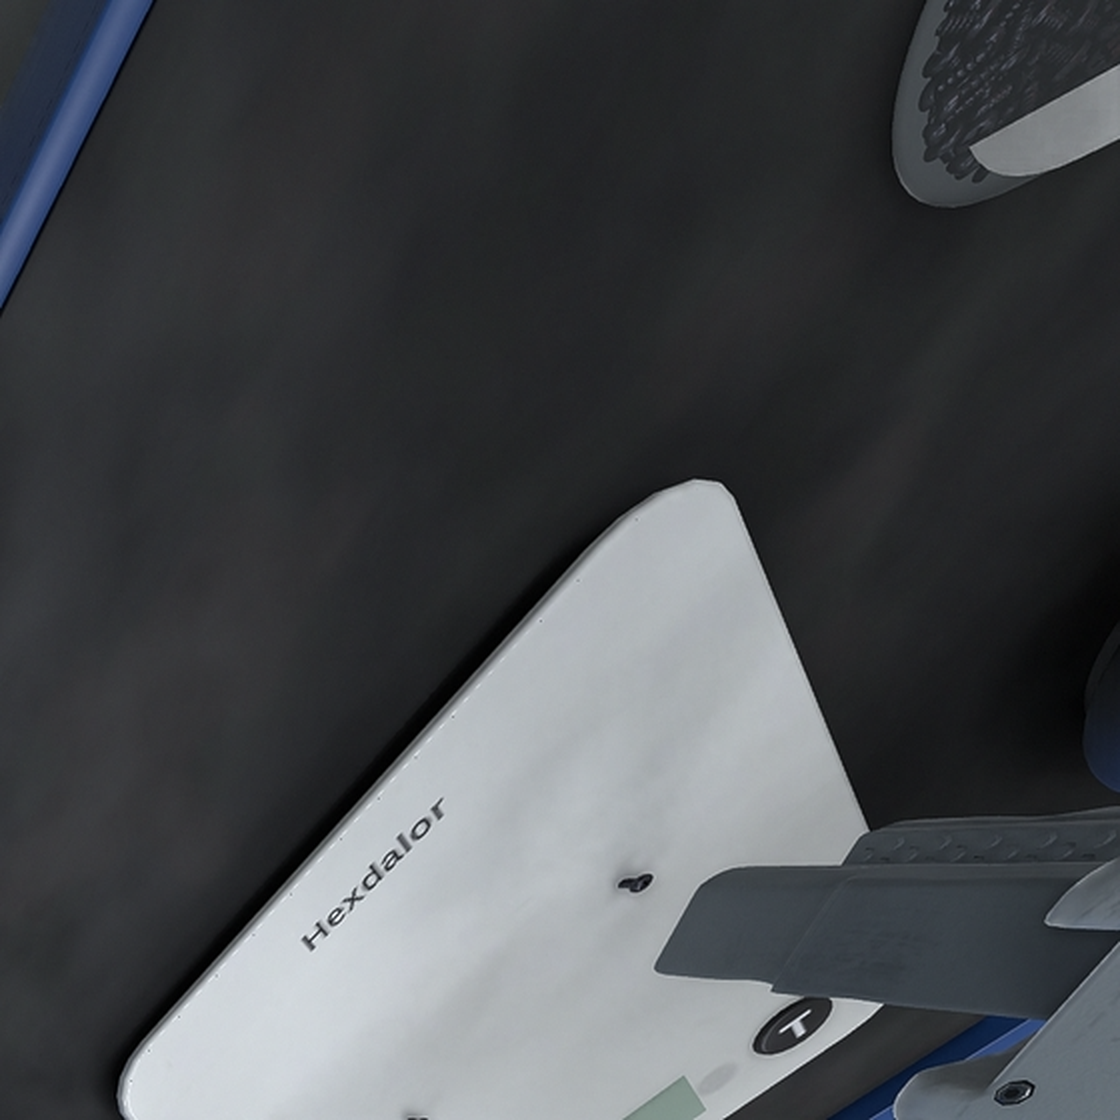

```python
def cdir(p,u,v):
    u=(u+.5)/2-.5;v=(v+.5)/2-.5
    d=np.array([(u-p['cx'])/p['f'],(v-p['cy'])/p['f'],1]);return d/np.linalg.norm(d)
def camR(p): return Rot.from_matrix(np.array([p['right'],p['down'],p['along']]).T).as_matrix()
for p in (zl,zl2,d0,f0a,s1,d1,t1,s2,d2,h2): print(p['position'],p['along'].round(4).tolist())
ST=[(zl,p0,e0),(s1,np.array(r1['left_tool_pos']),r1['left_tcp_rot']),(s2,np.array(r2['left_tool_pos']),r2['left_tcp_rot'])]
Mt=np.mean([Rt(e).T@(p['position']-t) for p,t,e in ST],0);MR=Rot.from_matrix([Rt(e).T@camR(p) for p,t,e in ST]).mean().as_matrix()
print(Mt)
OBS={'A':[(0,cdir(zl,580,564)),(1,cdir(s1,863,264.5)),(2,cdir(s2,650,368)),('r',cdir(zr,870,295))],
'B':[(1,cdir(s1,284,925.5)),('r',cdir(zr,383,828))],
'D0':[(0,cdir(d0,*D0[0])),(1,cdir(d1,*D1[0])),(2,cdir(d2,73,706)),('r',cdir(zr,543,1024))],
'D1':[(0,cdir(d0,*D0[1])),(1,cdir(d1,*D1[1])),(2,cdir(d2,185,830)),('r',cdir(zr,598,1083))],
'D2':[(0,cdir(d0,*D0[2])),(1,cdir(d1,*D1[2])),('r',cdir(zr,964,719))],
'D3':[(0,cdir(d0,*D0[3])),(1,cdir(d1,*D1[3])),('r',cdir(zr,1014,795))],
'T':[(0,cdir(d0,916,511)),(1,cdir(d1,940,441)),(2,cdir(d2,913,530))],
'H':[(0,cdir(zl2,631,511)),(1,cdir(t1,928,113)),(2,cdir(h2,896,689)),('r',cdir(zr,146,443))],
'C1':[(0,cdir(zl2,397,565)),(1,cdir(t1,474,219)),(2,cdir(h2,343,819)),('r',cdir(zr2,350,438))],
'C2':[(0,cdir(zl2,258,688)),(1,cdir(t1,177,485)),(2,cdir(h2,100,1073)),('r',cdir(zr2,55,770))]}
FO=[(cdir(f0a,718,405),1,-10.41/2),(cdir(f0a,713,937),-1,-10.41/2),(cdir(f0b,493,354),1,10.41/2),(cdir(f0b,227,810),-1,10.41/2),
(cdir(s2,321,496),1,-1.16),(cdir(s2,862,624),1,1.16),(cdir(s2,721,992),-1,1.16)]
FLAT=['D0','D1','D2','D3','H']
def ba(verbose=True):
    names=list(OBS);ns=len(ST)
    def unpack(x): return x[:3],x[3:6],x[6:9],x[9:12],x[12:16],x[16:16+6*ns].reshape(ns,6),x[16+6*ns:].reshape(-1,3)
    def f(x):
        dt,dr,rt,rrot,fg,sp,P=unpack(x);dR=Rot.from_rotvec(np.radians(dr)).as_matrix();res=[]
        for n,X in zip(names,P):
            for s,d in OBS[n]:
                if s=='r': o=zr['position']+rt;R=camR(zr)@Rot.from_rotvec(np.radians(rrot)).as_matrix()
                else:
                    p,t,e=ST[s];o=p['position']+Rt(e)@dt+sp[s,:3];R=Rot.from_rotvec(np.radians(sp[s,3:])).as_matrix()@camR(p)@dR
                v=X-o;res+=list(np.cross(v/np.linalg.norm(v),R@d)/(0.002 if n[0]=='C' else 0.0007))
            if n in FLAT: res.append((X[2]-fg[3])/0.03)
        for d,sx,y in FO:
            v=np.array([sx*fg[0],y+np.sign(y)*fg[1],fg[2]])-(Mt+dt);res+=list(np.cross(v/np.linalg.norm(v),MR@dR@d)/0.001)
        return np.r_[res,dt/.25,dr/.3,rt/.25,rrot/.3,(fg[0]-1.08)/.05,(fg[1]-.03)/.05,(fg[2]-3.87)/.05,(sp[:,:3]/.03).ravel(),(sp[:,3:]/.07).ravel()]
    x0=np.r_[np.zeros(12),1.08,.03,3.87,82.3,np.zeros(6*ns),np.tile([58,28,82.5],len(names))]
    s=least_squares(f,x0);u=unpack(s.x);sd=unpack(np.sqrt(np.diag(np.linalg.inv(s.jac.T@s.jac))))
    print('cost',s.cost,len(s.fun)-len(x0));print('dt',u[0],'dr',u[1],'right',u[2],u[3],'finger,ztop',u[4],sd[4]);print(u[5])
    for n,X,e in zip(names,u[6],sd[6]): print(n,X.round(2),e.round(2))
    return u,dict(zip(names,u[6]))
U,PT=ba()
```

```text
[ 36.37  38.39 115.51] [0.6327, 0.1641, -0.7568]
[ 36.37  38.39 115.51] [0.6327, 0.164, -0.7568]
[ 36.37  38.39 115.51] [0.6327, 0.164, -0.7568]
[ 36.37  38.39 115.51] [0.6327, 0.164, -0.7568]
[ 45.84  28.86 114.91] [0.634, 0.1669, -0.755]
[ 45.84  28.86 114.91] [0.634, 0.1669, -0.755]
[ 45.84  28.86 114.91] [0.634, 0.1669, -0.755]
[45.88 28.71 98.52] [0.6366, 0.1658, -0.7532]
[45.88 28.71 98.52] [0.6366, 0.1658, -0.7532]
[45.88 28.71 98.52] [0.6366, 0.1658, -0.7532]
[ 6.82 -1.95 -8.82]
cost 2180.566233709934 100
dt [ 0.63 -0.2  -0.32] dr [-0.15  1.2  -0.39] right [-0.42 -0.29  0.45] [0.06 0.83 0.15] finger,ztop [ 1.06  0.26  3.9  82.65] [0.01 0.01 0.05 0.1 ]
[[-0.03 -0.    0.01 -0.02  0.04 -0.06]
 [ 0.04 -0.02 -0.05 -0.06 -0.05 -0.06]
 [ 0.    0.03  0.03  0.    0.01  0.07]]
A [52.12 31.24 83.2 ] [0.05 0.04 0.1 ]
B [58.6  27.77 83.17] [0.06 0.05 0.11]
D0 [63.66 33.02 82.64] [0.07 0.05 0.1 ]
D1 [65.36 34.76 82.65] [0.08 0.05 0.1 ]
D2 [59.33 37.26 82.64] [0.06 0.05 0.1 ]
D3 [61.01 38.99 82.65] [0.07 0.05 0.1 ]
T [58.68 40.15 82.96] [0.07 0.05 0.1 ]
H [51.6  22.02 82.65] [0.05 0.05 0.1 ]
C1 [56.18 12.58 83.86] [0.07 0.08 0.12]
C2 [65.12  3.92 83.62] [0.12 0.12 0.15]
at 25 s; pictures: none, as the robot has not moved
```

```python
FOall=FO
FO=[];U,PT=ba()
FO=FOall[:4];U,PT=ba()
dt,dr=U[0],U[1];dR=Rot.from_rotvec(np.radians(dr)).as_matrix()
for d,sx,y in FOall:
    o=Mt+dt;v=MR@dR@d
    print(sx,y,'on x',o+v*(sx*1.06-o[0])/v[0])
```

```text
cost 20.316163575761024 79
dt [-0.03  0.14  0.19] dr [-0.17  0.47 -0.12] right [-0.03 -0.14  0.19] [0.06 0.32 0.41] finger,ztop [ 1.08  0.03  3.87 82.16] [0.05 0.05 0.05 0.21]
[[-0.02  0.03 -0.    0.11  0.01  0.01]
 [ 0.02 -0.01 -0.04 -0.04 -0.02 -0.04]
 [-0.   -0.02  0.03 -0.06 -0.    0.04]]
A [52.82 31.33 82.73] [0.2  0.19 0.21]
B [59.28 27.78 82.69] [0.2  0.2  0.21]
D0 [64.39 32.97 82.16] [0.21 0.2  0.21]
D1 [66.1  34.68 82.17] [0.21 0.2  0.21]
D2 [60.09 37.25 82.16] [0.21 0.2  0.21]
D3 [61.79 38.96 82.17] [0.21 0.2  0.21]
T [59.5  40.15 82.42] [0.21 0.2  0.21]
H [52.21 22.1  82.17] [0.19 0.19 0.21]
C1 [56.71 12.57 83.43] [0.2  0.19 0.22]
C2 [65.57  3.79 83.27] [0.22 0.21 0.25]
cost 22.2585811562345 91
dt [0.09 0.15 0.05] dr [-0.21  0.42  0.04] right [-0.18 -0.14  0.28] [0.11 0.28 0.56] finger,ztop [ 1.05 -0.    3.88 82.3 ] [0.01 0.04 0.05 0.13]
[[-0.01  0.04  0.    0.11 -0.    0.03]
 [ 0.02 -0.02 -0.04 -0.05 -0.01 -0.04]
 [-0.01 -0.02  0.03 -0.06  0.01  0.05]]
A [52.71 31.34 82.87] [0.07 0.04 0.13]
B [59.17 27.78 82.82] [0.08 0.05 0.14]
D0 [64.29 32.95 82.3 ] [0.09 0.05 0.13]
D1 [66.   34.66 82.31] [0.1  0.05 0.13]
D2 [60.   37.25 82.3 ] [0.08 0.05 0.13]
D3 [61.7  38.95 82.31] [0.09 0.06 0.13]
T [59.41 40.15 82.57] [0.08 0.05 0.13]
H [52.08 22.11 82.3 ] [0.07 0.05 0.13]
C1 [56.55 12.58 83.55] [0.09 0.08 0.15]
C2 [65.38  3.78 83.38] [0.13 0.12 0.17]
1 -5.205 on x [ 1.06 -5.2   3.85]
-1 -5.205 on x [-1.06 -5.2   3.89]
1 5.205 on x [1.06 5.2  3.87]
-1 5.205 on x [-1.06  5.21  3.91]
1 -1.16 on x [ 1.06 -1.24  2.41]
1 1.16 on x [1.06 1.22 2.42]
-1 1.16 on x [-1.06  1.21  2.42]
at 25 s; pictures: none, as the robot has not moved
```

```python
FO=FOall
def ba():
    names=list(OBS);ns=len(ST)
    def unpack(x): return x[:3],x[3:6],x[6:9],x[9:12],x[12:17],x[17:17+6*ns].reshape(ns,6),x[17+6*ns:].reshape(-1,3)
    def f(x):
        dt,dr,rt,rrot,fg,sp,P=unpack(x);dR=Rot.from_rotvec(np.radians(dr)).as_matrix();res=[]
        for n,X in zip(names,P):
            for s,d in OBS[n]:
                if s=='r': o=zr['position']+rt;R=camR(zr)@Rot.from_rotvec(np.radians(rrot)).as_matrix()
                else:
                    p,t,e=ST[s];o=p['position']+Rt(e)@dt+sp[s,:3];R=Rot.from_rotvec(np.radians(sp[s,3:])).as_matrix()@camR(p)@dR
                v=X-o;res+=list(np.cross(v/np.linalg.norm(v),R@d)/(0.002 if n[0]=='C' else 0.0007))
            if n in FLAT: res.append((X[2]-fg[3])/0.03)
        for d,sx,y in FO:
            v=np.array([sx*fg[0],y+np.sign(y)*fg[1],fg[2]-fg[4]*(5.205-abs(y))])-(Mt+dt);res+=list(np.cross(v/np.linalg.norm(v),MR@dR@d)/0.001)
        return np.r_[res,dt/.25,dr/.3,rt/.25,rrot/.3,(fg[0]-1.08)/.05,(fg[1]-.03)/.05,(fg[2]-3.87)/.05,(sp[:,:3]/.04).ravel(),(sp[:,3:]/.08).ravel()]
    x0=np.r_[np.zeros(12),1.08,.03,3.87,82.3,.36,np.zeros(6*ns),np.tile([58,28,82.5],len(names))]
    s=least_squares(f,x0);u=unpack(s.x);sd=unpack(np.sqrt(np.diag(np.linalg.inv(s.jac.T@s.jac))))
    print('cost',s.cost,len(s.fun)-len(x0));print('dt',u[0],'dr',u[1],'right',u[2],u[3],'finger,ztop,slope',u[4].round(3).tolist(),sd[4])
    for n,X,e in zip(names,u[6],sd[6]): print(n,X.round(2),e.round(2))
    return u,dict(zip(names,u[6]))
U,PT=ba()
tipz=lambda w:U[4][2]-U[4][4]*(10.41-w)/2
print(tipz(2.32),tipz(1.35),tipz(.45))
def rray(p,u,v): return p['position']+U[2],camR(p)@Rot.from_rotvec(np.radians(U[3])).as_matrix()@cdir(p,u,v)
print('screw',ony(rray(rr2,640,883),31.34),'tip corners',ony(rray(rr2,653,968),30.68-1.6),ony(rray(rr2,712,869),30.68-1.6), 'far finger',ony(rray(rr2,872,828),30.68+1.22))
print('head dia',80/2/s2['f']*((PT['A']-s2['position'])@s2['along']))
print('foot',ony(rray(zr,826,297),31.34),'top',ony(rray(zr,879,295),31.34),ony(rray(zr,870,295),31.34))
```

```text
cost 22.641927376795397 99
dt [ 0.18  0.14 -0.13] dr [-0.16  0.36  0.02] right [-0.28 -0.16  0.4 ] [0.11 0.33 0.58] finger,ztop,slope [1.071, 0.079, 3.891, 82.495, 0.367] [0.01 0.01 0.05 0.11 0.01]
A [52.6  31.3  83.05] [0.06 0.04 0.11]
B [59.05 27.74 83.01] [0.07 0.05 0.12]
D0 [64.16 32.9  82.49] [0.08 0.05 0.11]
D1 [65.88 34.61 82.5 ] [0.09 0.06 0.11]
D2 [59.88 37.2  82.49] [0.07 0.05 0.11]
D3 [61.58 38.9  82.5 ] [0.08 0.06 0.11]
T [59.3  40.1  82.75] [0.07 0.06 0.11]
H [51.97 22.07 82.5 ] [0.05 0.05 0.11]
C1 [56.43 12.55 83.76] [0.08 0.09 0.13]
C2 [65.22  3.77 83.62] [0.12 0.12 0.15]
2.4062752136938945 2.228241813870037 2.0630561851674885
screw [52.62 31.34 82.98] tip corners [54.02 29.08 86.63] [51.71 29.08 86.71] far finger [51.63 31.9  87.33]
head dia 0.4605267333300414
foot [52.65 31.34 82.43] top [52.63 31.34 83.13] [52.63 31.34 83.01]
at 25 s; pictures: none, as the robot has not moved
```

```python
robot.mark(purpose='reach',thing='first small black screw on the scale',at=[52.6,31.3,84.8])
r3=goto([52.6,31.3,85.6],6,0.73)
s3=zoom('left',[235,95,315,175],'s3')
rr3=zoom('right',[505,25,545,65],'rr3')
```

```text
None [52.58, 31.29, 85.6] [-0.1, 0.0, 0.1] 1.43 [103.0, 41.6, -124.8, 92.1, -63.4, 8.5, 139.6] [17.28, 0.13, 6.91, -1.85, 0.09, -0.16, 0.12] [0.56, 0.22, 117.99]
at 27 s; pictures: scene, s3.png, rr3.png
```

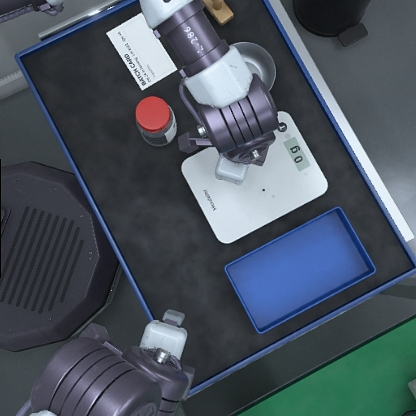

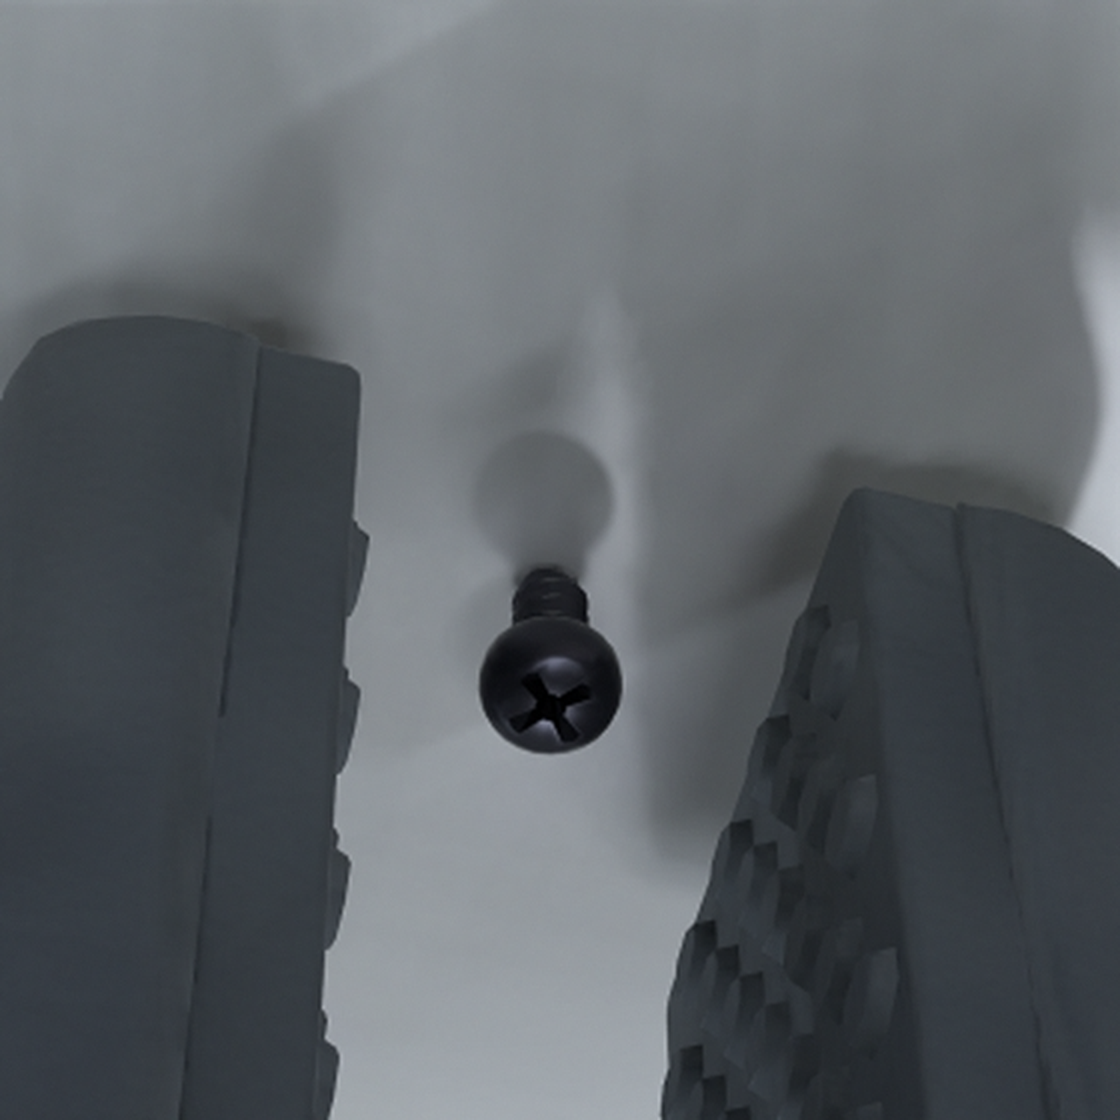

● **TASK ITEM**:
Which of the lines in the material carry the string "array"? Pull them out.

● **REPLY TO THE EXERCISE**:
    d=np.array([(u-p['cx'])/p['f'],(v-p['cy'])/p['f'],1]);return d/np.linalg.norm(d)
def camR(p): return Rot.from_matrix(np.array([p['right'],p['down'],p['along']]).T).as_matrix()
ST=[(zl,p0,e0),(s1,np.array(r1['left_tool_pos']),r1['left_tcp_rot']),(s2,np.array(r2['left_tool_pos']),r2['left_tcp_rot'])]
            v=np.array([sx*fg[0],y+np.sign(y)*fg[1],fg[2]])-(Mt+dt);res+=list(np.cross(v/np.linalg.norm(v),MR@dR@d)/0.001)
            v=np.array([sx*fg[0],y+np.sign(y)*fg[1],fg[2]-fg[4]*(5.205-abs(y))])-(Mt+dt);res+=list(np.cross(v/np.linalg.norm(v),MR@dR@d)/0.001)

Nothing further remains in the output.